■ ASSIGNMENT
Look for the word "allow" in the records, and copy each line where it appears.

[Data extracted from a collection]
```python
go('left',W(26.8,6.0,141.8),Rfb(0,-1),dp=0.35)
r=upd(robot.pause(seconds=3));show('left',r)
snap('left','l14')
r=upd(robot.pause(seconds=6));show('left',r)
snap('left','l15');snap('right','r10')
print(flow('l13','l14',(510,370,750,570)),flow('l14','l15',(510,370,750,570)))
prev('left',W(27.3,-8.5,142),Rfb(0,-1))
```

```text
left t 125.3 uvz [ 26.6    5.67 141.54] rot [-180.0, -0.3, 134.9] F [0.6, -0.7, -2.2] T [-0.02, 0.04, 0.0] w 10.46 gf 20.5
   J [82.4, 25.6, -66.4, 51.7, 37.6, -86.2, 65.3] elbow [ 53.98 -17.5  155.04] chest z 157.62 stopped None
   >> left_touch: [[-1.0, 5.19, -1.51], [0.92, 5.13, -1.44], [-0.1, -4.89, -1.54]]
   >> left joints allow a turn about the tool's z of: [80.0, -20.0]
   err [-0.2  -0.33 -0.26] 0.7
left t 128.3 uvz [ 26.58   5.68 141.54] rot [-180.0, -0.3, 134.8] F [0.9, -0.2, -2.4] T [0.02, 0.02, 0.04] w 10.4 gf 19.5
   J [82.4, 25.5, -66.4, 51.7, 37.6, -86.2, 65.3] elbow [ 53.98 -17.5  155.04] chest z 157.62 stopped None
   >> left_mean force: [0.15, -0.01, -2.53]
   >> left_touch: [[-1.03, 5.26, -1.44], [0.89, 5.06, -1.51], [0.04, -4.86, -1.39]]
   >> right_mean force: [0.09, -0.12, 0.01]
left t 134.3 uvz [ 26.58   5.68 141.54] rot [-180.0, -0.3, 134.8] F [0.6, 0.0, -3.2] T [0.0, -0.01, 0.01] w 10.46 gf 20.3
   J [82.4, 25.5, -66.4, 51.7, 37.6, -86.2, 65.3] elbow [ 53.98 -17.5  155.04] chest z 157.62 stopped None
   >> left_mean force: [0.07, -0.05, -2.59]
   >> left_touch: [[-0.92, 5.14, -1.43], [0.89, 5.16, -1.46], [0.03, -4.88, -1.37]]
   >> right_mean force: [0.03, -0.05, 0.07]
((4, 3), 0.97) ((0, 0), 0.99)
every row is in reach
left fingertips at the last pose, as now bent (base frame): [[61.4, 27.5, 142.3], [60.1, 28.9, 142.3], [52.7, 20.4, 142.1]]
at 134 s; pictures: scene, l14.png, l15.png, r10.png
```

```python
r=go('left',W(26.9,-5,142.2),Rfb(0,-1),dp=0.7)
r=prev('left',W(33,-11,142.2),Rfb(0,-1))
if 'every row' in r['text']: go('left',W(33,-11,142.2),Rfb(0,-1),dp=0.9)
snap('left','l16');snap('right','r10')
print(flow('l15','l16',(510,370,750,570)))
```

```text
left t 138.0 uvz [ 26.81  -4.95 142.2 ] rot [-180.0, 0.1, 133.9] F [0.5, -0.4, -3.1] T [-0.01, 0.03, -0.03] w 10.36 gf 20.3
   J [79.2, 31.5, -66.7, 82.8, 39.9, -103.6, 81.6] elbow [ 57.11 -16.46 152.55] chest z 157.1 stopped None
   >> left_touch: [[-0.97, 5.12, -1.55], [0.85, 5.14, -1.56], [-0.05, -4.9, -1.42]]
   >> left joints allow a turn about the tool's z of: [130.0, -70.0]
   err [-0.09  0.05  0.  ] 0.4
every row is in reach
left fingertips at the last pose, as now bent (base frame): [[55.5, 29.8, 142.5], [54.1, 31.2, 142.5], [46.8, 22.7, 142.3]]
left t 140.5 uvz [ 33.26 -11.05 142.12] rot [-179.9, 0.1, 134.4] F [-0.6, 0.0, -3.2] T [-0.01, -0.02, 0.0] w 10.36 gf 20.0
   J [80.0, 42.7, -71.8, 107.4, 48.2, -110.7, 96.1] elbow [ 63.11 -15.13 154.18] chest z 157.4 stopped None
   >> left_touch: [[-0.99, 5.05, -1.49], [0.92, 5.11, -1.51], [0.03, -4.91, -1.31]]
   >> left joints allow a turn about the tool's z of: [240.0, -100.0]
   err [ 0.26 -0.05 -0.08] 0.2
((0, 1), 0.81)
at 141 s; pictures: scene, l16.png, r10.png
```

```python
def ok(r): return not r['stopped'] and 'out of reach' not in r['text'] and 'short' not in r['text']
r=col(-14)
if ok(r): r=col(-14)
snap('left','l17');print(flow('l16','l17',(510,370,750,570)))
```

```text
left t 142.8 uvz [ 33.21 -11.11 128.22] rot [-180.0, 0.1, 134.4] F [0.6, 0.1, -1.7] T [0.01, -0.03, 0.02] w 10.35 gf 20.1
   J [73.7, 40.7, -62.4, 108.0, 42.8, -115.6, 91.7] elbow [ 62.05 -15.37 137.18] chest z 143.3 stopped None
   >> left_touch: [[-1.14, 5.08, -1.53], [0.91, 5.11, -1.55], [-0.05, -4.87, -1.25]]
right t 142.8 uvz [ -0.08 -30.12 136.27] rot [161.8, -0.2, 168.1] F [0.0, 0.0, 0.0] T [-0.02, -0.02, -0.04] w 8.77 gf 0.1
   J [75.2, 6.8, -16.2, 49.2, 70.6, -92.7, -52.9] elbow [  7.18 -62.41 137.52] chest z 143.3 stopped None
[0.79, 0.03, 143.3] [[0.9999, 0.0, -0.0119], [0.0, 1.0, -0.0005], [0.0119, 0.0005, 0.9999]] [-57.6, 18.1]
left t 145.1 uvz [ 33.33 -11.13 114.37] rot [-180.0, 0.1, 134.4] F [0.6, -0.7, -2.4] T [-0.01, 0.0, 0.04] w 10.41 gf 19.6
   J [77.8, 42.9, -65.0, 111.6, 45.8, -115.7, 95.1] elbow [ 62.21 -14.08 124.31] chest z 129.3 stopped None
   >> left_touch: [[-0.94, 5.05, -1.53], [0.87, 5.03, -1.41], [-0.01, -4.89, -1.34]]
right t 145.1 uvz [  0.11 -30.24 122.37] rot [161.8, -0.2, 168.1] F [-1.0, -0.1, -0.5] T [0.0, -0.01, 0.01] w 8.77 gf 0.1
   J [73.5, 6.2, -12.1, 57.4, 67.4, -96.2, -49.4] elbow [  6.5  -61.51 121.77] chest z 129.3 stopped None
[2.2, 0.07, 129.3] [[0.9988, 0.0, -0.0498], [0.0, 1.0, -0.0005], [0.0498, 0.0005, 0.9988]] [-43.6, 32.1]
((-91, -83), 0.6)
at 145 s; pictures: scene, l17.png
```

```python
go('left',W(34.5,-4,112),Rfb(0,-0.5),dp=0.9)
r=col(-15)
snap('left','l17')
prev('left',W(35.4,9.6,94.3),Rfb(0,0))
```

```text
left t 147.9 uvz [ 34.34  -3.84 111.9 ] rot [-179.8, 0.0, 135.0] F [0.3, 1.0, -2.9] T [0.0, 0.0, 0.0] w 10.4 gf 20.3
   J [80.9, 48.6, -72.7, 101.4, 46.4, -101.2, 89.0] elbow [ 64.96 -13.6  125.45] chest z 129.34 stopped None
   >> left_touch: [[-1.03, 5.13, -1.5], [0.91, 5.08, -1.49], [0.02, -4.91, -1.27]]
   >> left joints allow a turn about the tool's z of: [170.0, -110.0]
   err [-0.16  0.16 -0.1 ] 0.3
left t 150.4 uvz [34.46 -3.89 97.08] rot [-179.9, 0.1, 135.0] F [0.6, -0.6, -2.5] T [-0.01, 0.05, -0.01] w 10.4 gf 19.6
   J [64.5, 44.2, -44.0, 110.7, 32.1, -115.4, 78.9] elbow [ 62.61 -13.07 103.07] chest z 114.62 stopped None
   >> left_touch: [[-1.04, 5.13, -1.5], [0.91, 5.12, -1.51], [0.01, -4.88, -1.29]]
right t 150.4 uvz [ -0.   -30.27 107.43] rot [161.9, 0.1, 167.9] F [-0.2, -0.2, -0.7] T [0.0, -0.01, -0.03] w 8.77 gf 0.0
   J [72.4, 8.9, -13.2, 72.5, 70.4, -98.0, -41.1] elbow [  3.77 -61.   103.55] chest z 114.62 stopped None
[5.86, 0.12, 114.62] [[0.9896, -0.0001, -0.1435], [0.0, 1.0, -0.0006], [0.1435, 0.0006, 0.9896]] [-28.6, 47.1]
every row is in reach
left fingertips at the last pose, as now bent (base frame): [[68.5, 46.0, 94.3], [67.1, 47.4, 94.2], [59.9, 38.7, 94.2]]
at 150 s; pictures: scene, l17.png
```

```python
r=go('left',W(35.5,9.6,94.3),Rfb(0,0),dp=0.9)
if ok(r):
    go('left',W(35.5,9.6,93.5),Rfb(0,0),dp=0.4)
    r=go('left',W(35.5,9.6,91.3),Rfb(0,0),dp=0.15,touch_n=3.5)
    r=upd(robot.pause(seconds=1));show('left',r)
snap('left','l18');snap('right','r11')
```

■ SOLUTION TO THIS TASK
   >> left joints allow a turn about the tool's z of: [80.0, -20.0]
   >> left joints allow a turn about the tool's z of: [130.0, -70.0]
   >> left joints allow a turn about the tool's z of: [240.0, -100.0]
   >> left joints allow a turn about the tool's z of: [170.0, -110.0]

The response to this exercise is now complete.